Me pidió un amigo que le recomendara una novela. Lo hice. Era una novela larga, llena de personajes, de subtramas, de enredos, muy entretenida.
Pasaron tres semanas, me encontré con mi amigo y le pregunté qué le parecía la novela. Me dijo que apenas llevaba leídas unas pocas páginas, pero que le estaba gustando.
Pasó un mes más y me reuní de nuevo con mi amigo. Volví a preguntarle qué tal la novela y me dijo que sí, que estaba bien, que ya iba por la mitad, sólo que tenía poco tiempo para leer últimamente.
Otra vez pasaron dos o tres semanas, y otra vez, al encontrarme con mi amigo, le pregunté por la novela. Que sí, que sí, me contestó, algo apurado, que era muy interesante, pero que todavía no la había terminado.
Ya no volví a preguntar.
Mucho tiempo después, hablando con mi amigo, salió a colación la novela en cuestión. Me dijo entonces, condescendientemente, que no estaba mal, pero que no le había gustado tanto como a mí.
No solo las novelas, también algunos ensayos, e incluso algunos poemarios, reclaman unos mínimos de asiduidad, por debajo de los cuales se hace muy difícil apreciar sus cualidades. La lectura apareja un compromiso de perseverancia
Le repliqué que su juicio no tenía valor. Que a lo mejor había leído el libro, o el texto, pero no la novela. No al menos la novela que yo había leído y le había recomendado. Que me parecía imposible ya no digo disfrutarla sino simplemente apreciarla en ningún sentido leyéndola a ratos perdidos, discontinuamente, en el transcurso de meses. Que eso no valía, que venía a ser otra cosa. Que aun presumiendo un lector capaz de conservar fielmente en su memoria todos los datos necesarios para el adecuado seguimiento del desarrollo de una novela (las sutilezas de la trama, los rasgos de los personajes, sus movimientos, los escenarios, etc.), hay factores determinantes que forzosamente se le escapan cuando la lectura se dilata en el tiempo más de lo razonable, sometida a incesantes interrupciones, con intervalos a menudo muy largos entre una sesión de lectura y otra.
Por años que un autor haya podido emplear en escribir una novela, ésta, una vez concluida, tiene su propio reloj interno, que prescribe un determinado margen de tiempo para su lectura. Sobrepasado ese margen, sin duda flexible, la lectura queda invalidada, al menos en buena medida. Por supuesto que ese margen varía muy notablemente dependiendo de la novela, de su extensión, de su clima, de su complejidad, de su intensidad, etc. Pero, insisto: sobrepasado ese margen, lo que uno ha leído deja de ser, por así decirlo, una experiencia compartible.

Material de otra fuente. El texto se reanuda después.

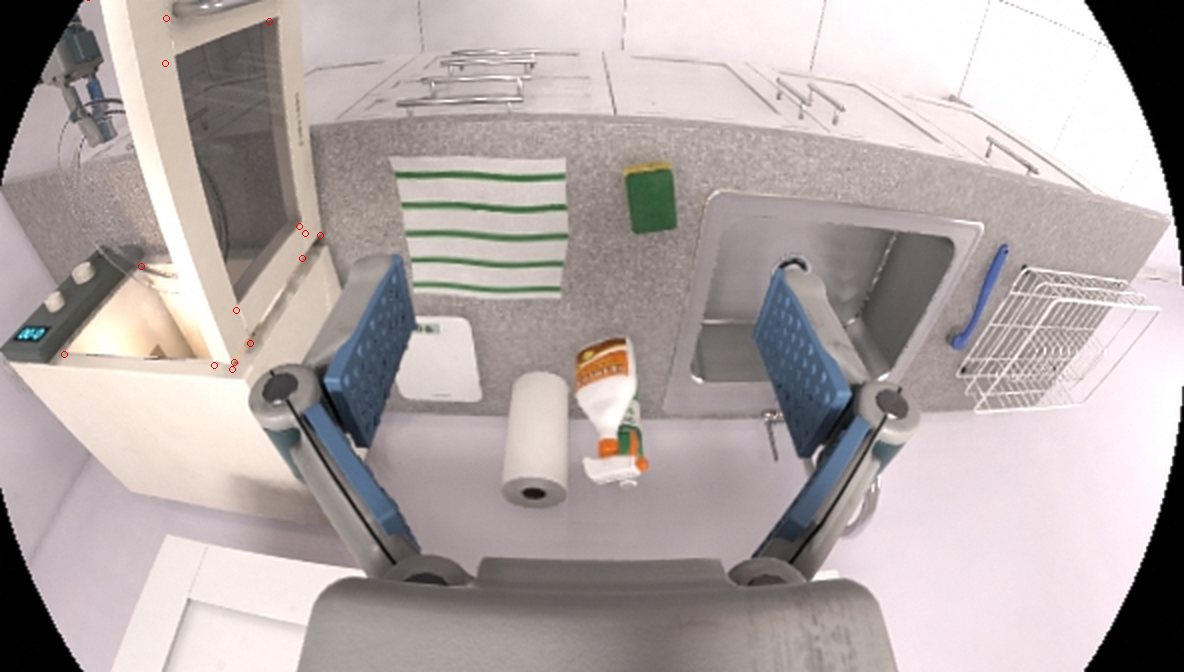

Imagínese lo que sería ver según qué películas en pequeños fragmentos distanciados en el tiempo. Qué podría decir uno de, por ejemplo, Vértigo, de Hitchcock, de haberla visto a trompicones a lo largo de, pongamos, un par de semanas. Incluso una serie reclama cierto ritmo de consumo, por mucho que se estire en el tiempo.
Por lo demás, no sólo las novelas, también algunos ensayos, e incluso algunos poemarios, y por supuesto casi todos los textos dramáticos, reclaman unos mínimos de asiduidad, vamos a decirlo así, por debajo de los cuales se hace muy difícil apreciar sus cualidades.

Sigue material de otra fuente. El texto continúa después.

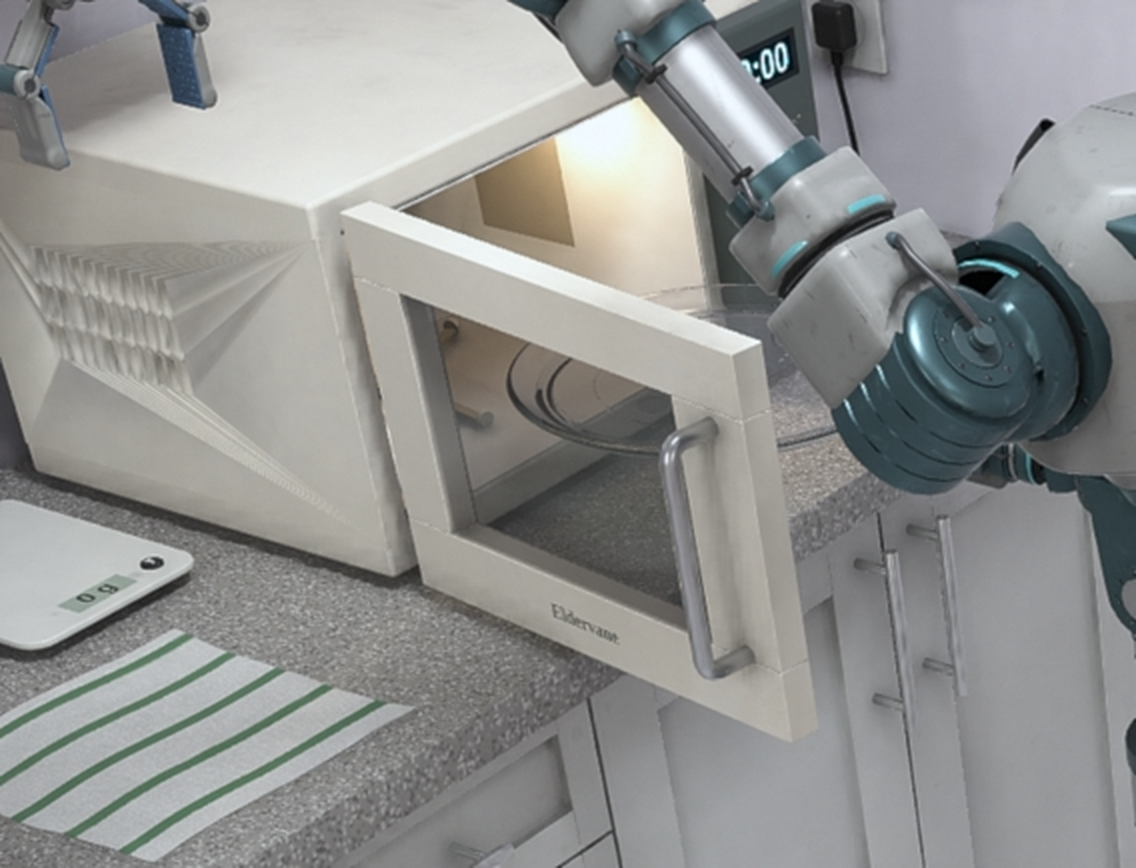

Sirva de símil, para esto que digo, la distancia a la que conviene contemplar un cuadro. Por muy buena que sea la vista de uno, si se aleja más de la cuenta lo que ve ya no es el cuadro propiamente dicho, sino otra cosa.
Así que hagan todos el favor de meterse en la cabeza que la decisión de emprender la lectura de una novela, o de un libro cualquiera, pero sobre todo de una novela, apareja un compromiso de perseverancia (distinto es en una relectura). Si uno no tiene la certeza de disponer del tiempo suficiente para leer la novela en cuestión en un plazo más o menos proporcionado a su longitud, mejor dejarlo para otro momento. De lo contrario, no hacemos más que estropearlo todo.
La lectura entraña un cierto hábito, como tantas cosas. Me deprime la frecuencia con que tantos lectores fracasan con un libro por no haber atendido a su conveniente posología, para entendernos. Y no es que haya que esperar siempre a las vacaciones. Hay libros de todos los tamaños. Y por ceñirnos al campo de la narrativa, están los libros de relatos, que no exigen continuidad.